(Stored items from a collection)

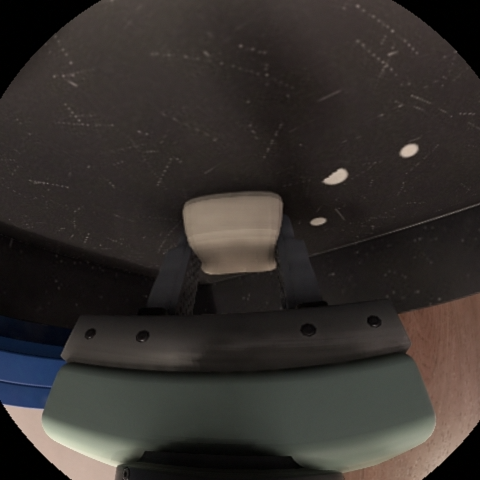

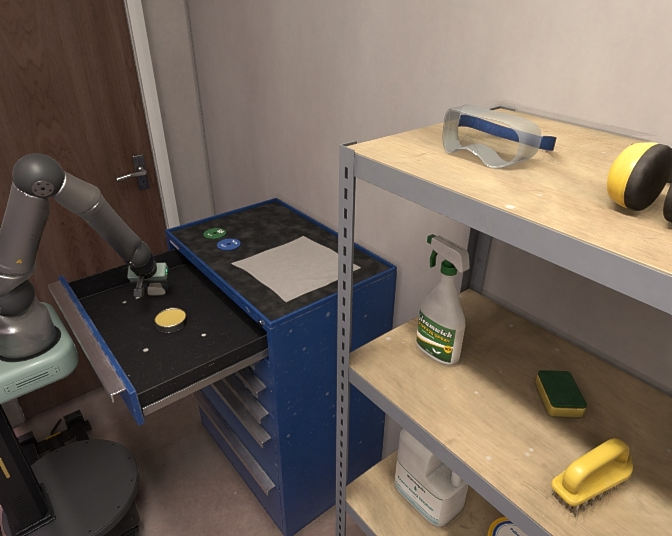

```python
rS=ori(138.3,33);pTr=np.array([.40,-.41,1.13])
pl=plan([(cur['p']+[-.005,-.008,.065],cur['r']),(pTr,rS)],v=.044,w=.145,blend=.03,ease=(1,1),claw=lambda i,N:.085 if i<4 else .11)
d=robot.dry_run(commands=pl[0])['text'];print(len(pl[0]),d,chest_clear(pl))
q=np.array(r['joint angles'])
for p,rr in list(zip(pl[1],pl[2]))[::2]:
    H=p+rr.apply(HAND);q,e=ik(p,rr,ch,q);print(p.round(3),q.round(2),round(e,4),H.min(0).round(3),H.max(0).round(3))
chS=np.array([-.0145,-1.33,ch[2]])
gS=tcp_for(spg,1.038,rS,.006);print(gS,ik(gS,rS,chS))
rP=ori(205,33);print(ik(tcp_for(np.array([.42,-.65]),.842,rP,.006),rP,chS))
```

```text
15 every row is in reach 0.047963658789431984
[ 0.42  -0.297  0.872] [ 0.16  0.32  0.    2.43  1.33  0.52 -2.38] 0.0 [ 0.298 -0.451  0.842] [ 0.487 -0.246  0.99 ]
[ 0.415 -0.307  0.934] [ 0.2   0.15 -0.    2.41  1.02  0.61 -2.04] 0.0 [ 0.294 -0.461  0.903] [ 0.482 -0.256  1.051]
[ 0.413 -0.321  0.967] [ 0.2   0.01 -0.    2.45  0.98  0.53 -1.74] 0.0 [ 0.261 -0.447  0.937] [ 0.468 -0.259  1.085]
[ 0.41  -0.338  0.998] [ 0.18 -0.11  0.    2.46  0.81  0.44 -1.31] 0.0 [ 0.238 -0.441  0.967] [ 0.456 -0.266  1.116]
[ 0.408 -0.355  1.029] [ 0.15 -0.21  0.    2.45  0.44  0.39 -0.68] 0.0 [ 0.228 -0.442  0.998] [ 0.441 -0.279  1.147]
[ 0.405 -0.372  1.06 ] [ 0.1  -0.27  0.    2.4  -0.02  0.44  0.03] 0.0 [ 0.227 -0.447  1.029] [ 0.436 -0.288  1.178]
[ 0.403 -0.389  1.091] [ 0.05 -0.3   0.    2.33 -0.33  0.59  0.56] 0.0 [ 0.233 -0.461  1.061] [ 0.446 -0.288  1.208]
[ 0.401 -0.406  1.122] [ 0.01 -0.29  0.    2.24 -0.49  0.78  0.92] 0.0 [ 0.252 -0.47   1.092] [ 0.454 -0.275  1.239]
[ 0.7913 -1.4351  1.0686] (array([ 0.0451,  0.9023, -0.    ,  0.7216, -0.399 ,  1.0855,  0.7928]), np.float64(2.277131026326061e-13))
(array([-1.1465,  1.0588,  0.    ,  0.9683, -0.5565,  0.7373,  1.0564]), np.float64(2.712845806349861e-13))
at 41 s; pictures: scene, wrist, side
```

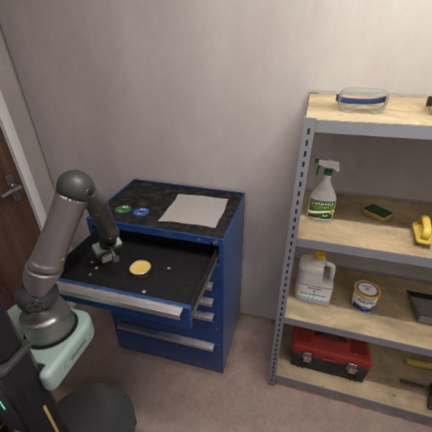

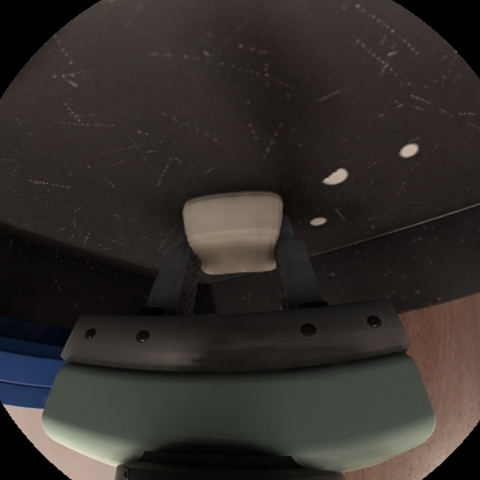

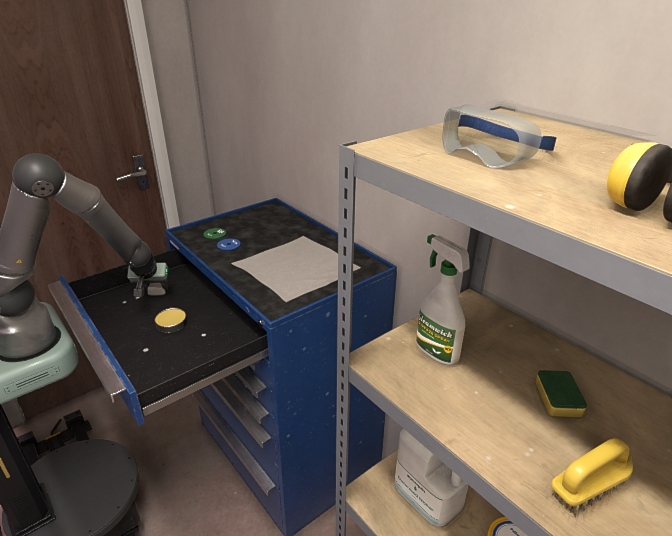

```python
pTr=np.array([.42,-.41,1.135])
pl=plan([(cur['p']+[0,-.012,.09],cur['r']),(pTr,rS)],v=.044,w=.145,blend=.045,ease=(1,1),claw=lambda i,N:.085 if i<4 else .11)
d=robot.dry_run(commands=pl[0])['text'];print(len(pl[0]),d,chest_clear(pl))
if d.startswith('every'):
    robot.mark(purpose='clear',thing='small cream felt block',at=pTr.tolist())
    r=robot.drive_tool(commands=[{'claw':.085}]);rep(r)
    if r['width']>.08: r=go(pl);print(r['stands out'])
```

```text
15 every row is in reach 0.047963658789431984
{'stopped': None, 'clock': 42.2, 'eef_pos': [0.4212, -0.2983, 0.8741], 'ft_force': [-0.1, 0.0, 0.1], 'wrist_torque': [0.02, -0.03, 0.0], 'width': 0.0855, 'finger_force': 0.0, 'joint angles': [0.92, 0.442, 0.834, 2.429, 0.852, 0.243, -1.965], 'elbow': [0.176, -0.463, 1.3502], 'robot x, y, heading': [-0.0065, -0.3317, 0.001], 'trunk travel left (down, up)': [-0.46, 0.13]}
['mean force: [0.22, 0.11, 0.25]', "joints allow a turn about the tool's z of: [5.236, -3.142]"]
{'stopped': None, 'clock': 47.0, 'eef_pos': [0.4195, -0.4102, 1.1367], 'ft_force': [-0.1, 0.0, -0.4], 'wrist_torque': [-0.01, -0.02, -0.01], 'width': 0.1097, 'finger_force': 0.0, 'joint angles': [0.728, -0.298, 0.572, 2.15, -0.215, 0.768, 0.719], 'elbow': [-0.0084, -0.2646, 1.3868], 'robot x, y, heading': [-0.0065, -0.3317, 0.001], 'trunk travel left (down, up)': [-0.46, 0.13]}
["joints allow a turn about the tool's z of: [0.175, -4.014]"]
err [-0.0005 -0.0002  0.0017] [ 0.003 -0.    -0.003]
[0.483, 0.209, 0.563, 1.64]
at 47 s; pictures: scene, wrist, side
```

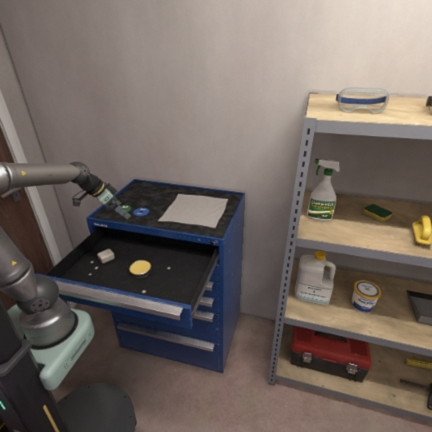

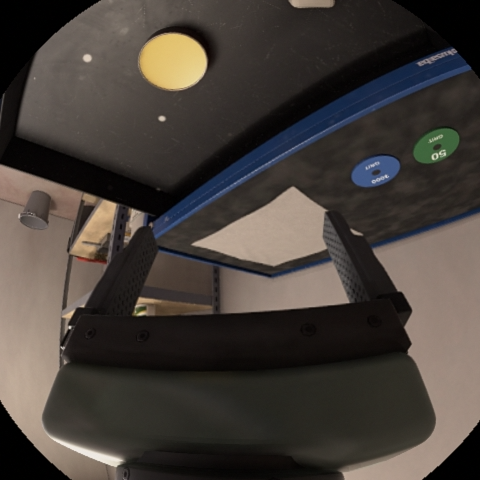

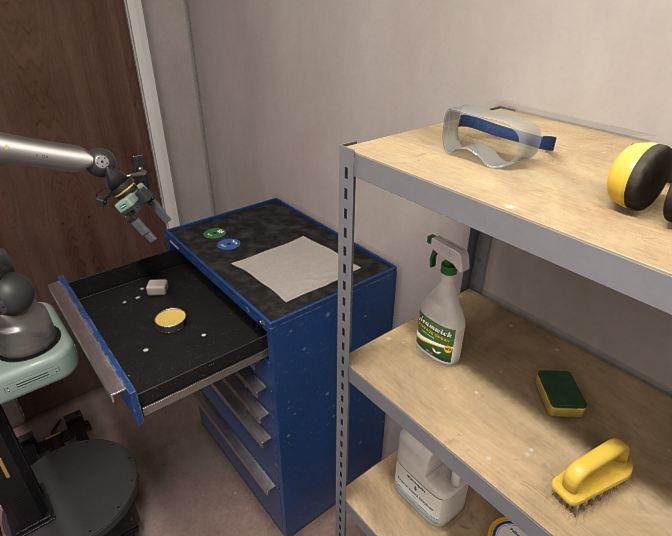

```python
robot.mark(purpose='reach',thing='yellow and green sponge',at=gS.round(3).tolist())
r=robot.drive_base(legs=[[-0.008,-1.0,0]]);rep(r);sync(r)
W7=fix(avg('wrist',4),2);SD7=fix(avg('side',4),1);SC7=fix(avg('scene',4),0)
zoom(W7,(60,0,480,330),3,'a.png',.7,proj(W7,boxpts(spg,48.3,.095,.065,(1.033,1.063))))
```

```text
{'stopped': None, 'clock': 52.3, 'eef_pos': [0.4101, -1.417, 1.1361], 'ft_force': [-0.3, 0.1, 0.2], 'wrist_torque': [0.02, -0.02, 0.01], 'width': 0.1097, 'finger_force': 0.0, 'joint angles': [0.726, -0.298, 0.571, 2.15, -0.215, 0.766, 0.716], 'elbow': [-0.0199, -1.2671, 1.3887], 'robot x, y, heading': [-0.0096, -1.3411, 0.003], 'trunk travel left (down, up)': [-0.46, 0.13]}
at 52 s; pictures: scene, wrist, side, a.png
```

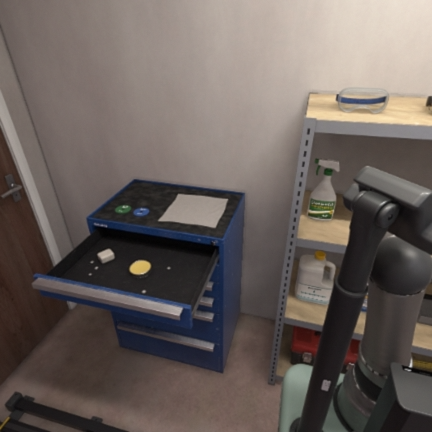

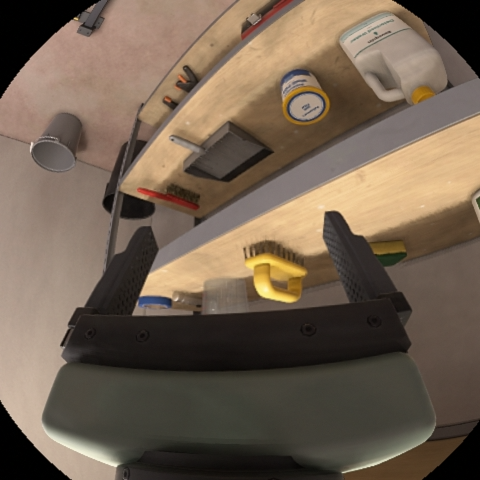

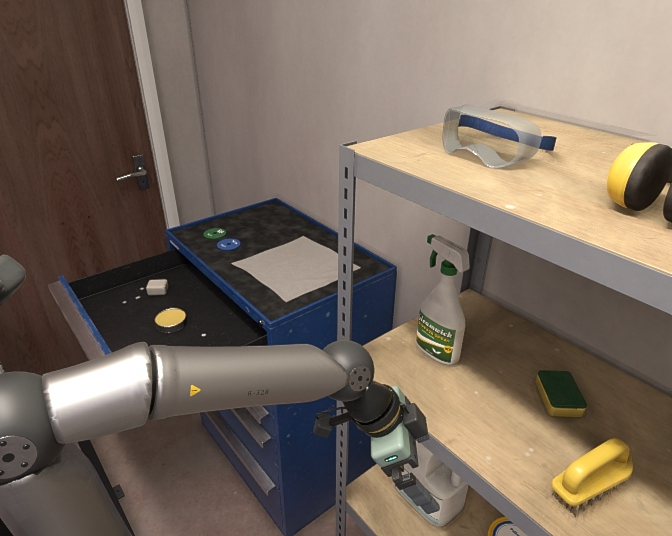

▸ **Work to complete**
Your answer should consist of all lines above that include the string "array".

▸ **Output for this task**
rS=ori(138.3,33);pTr=np.array([.40,-.41,1.13])
q=np.array(r['joint angles'])
chS=np.array([-.0145,-1.33,ch[2]])
rP=ori(205,33);print(ik(tcp_for(np.array([.42,-.65]),.842,rP,.006),rP,chS))
[ 0.7913 -1.4351  1.0686] (array([ 0.0451,  0.9023, -0.    ,  0.7216, -0.399 ,  1.0855,  0.7928]), np.float64(2.277131026326061e-13))
(array([-1.1465,  1.0588,  0.    ,  0.9683, -0.5565,  0.7373,  1.0564]), np.float64(2.712845806349861e-13))
pTr=np.array([.42,-.41,1.135])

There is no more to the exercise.